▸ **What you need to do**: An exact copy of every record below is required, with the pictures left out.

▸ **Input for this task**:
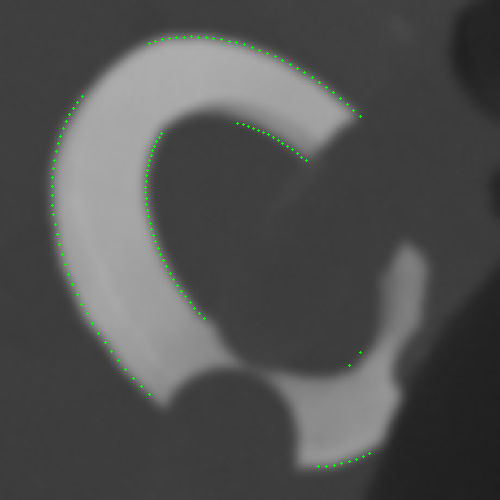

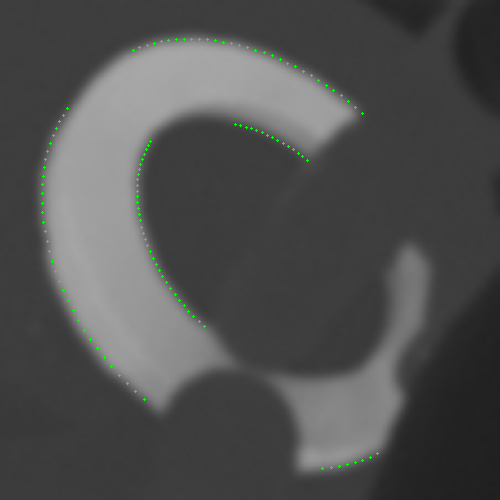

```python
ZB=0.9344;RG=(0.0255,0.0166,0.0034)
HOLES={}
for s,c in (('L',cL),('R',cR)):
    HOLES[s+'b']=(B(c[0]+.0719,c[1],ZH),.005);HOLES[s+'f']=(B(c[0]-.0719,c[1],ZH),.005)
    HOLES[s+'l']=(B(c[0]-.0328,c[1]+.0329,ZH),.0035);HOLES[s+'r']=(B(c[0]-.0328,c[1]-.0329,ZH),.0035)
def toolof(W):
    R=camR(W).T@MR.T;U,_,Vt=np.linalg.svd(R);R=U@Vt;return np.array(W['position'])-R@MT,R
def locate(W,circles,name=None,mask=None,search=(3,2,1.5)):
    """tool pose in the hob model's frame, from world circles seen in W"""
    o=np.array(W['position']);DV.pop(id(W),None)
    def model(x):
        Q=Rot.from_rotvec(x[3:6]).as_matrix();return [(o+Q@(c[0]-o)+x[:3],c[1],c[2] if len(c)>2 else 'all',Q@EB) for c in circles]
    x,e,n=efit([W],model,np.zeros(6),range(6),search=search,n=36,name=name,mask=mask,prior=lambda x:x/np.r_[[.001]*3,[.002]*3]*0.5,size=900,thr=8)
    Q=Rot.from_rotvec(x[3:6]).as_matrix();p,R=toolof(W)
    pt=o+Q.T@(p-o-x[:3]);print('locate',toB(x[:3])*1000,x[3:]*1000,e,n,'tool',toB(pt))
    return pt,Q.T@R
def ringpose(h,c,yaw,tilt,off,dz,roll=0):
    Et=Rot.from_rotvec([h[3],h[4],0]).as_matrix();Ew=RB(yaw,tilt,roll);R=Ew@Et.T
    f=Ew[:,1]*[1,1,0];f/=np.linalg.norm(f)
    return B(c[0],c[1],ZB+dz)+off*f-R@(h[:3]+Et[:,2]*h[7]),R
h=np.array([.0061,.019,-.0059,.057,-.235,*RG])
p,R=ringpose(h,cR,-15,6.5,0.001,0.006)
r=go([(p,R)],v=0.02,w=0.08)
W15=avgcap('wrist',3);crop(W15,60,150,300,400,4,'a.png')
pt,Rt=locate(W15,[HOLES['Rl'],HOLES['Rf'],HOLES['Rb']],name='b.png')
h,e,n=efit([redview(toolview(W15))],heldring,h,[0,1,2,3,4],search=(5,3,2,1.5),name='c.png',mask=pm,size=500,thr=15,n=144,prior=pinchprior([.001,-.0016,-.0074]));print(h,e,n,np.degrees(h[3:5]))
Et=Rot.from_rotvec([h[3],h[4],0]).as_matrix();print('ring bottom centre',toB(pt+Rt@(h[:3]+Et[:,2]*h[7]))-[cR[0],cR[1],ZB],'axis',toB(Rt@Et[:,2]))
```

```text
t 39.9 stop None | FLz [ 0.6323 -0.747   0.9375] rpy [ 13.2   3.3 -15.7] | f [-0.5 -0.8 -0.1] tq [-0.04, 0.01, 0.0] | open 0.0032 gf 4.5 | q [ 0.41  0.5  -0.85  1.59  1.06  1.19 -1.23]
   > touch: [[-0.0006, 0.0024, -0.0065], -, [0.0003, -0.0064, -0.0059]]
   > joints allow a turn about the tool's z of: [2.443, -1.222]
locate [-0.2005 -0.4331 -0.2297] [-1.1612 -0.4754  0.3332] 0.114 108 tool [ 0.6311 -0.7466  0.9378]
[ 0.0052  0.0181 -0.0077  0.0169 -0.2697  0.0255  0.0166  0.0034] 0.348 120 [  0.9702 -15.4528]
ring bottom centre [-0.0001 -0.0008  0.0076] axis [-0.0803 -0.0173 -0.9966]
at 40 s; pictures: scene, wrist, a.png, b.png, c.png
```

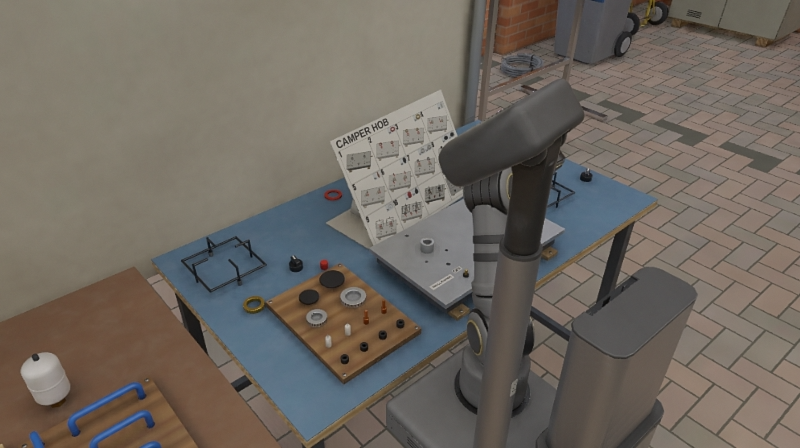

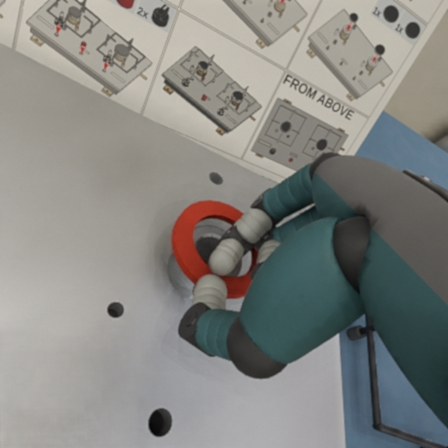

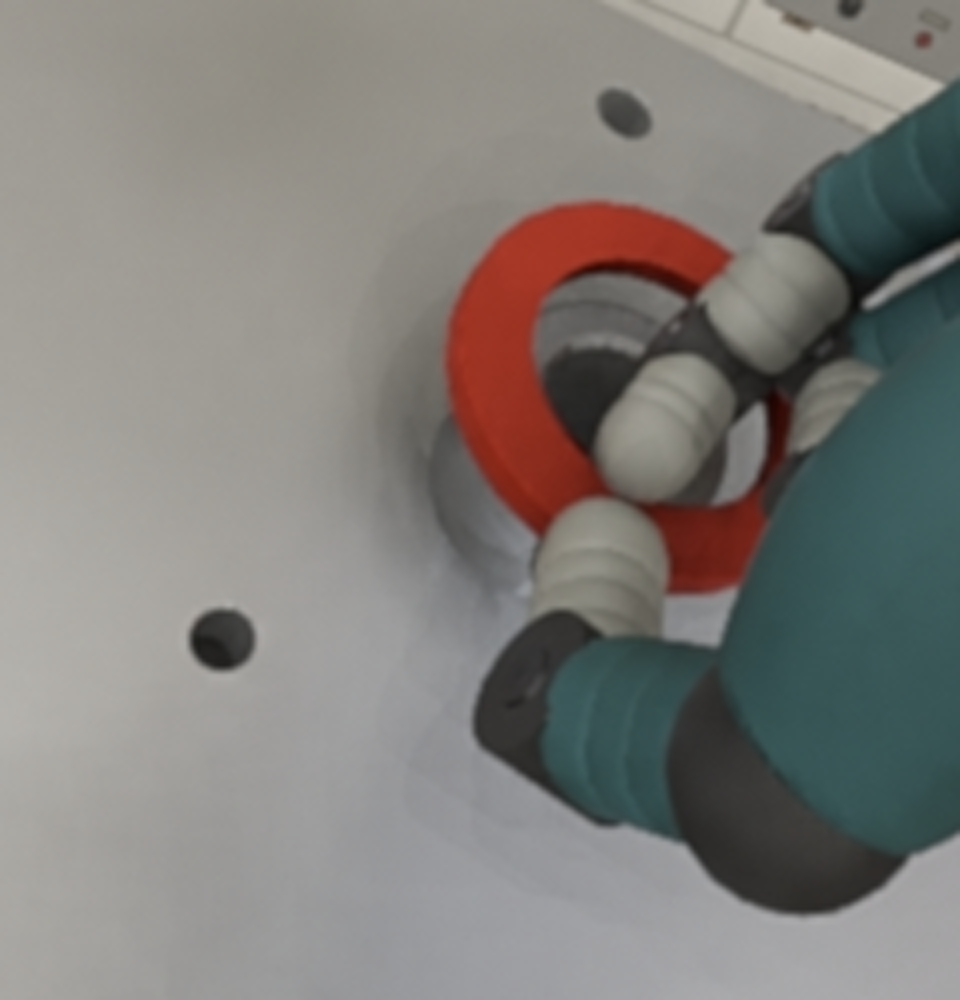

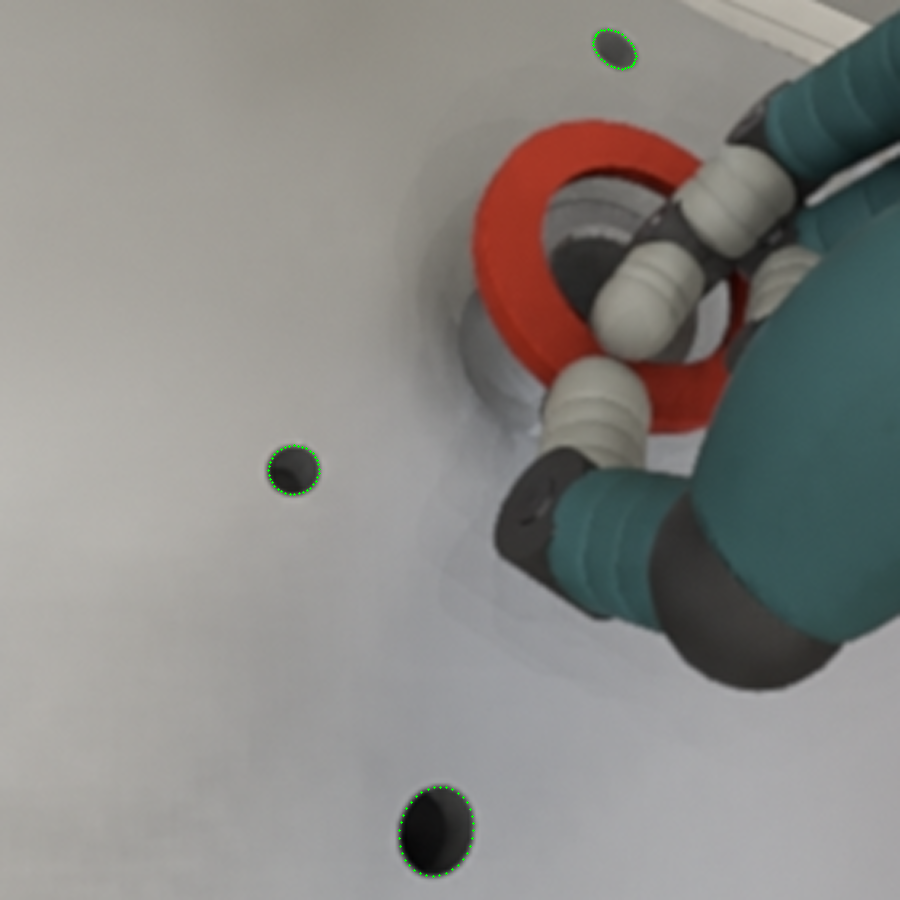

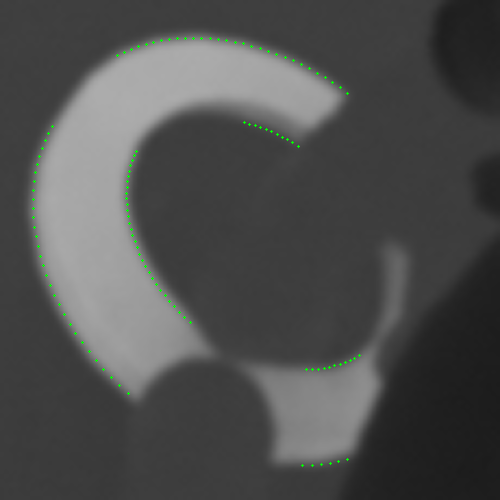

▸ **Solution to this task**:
```python
ZB=0.9344;RG=(0.0255,0.0166,0.0034)
HOLES={}
for s,c in (('L',cL),('R',cR)):
    HOLES[s+'b']=(B(c[0]+.0719,c[1],ZH),.005);HOLES[s+'f']=(B(c[0]-.0719,c[1],ZH),.005)
    HOLES[s+'l']=(B(c[0]-.0328,c[1]+.0329,ZH),.0035);HOLES[s+'r']=(B(c[0]-.0328,c[1]-.0329,ZH),.0035)
def toolof(W):
    R=camR(W).T@MR.T;U,_,Vt=np.linalg.svd(R);R=U@Vt;return np.array(W['position'])-R@MT,R
def locate(W,circles,name=None,mask=None,search=(3,2,1.5)):
    """tool pose in the hob model's frame, from world circles seen in W"""
    o=np.array(W['position']);DV.pop(id(W),None)
    def model(x):
        Q=Rot.from_rotvec(x[3:6]).as_matrix();return [(o+Q@(c[0]-o)+x[:3],c[1],c[2] if len(c)>2 else 'all',Q@EB) for c in circles]
    x,e,n=efit([W],model,np.zeros(6),range(6),search=search,n=36,name=name,mask=mask,prior=lambda x:x/np.r_[[.001]*3,[.002]*3]*0.5,size=900,thr=8)
    Q=Rot.from_rotvec(x[3:6]).as_matrix();p,R=toolof(W)
    pt=o+Q.T@(p-o-x[:3]);print('locate',toB(x[:3])*1000,x[3:]*1000,e,n,'tool',toB(pt))
    return pt,Q.T@R
def ringpose(h,c,yaw,tilt,off,dz,roll=0):
    Et=Rot.from_rotvec([h[3],h[4],0]).as_matrix();Ew=RB(yaw,tilt,roll);R=Ew@Et.T
    f=Ew[:,1]*[1,1,0];f/=np.linalg.norm(f)
    return B(c[0],c[1],ZB+dz)+off*f-R@(h[:3]+Et[:,2]*h[7]),R
h=np.array([.0061,.019,-.0059,.057,-.235,*RG])
p,R=ringpose(h,cR,-15,6.5,0.001,0.006)
r=go([(p,R)],v=0.02,w=0.08)
W15=avgcap('wrist',3);crop(W15,60,150,300,400,4,'a.png')
pt,Rt=locate(W15,[HOLES['Rl'],HOLES['Rf'],HOLES['Rb']],name='b.png')
h,e,n=efit([redview(toolview(W15))],heldring,h,[0,1,2,3,4],search=(5,3,2,1.5),name='c.png',mask=pm,size=500,thr=15,n=144,prior=pinchprior([.001,-.0016,-.0074]));print(h,e,n,np.degrees(h[3:5]))
Et=Rot.from_rotvec([h[3],h[4],0]).as_matrix();print('ring bottom centre',toB(pt+Rt@(h[:3]+Et[:,2]*h[7]))-[cR[0],cR[1],ZB],'axis',toB(Rt@Et[:,2]))
```

```text
t 39.9 stop None | FLz [ 0.6323 -0.747   0.9375] rpy [ 13.2   3.3 -15.7] | f [-0.5 -0.8 -0.1] tq [-0.04, 0.01, 0.0] | open 0.0032 gf 4.5 | q [ 0.41  0.5  -0.85  1.59  1.06  1.19 -1.23]
   > touch: [[-0.0006, 0.0024, -0.0065], -, [0.0003, -0.0064, -0.0059]]
   > joints allow a turn about the tool's z of: [2.443, -1.222]
locate [-0.2005 -0.4331 -0.2297] [-1.1612 -0.4754  0.3332] 0.114 108 tool [ 0.6311 -0.7466  0.9378]
[ 0.0052  0.0181 -0.0077  0.0169 -0.2697  0.0255  0.0166  0.0034] 0.348 120 [  0.9702 -15.4528]
ring bottom centre [-0.0001 -0.0008  0.0076] axis [-0.0803 -0.0173 -0.9966]
at 40 s; pictures: scene, wrist, a.png, b.png, c.png
```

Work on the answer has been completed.